Jill Porter: A helping hand, a life reclaimed,a way to say thanks

IT WAS preposterous, really. When Joe Davis showed up to apply for a job at Thomas Jefferson University Hospital, he was laughably unqualified.

IT WAS preposterous, really.

When Joe Davis showed up to apply for a job at Thomas Jefferson University Hospital, he was laughably unqualified.

He was a middle-school drop-out who was borderline literate. He was a recovering addict and drug dealer whose souvenir of that life was a bullet in the back that left him a paraplegic. He was 30-something and had never worked a day in his life.

There was no reason for Lorraine Buchanan to hire him as the receptionist at the Spinal Cord Injury Center.

But Davis told her of his determination to turn his life around after a failed suicide attempt.
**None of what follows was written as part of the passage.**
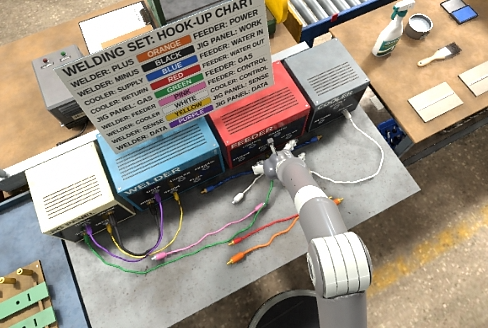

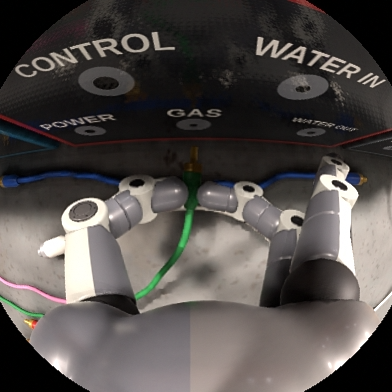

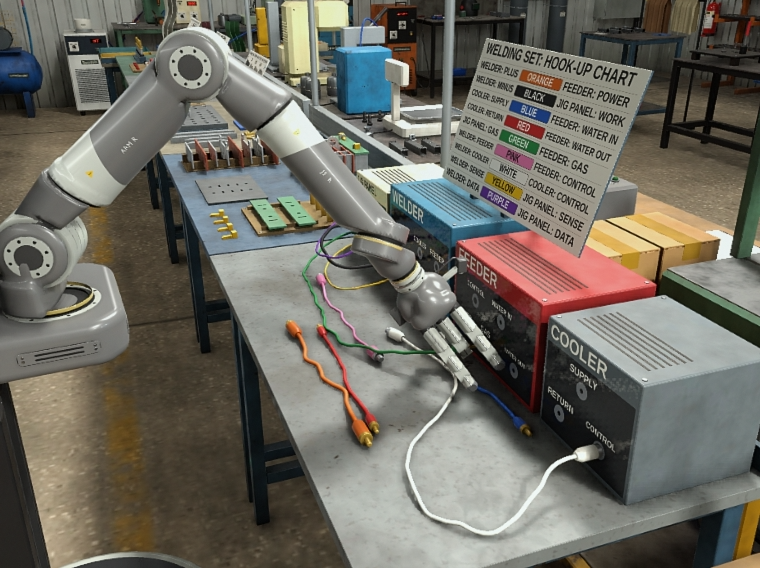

And he asked her for a chance.

He said if she hired him, he'd never let her down.

She gave him the job.

That was 22 years ago.

Since then, Davis has gotten his GED, his college degree and a master's degree in social work from the University of Pennsylvania - all while working full time.

He's a motivational speaker and a certified addictions counselor who's licensed in two states.

When he opened his own private counseling practice in July, he wrote me for a favor:

Could I help him thank Buchanan in a big, public way?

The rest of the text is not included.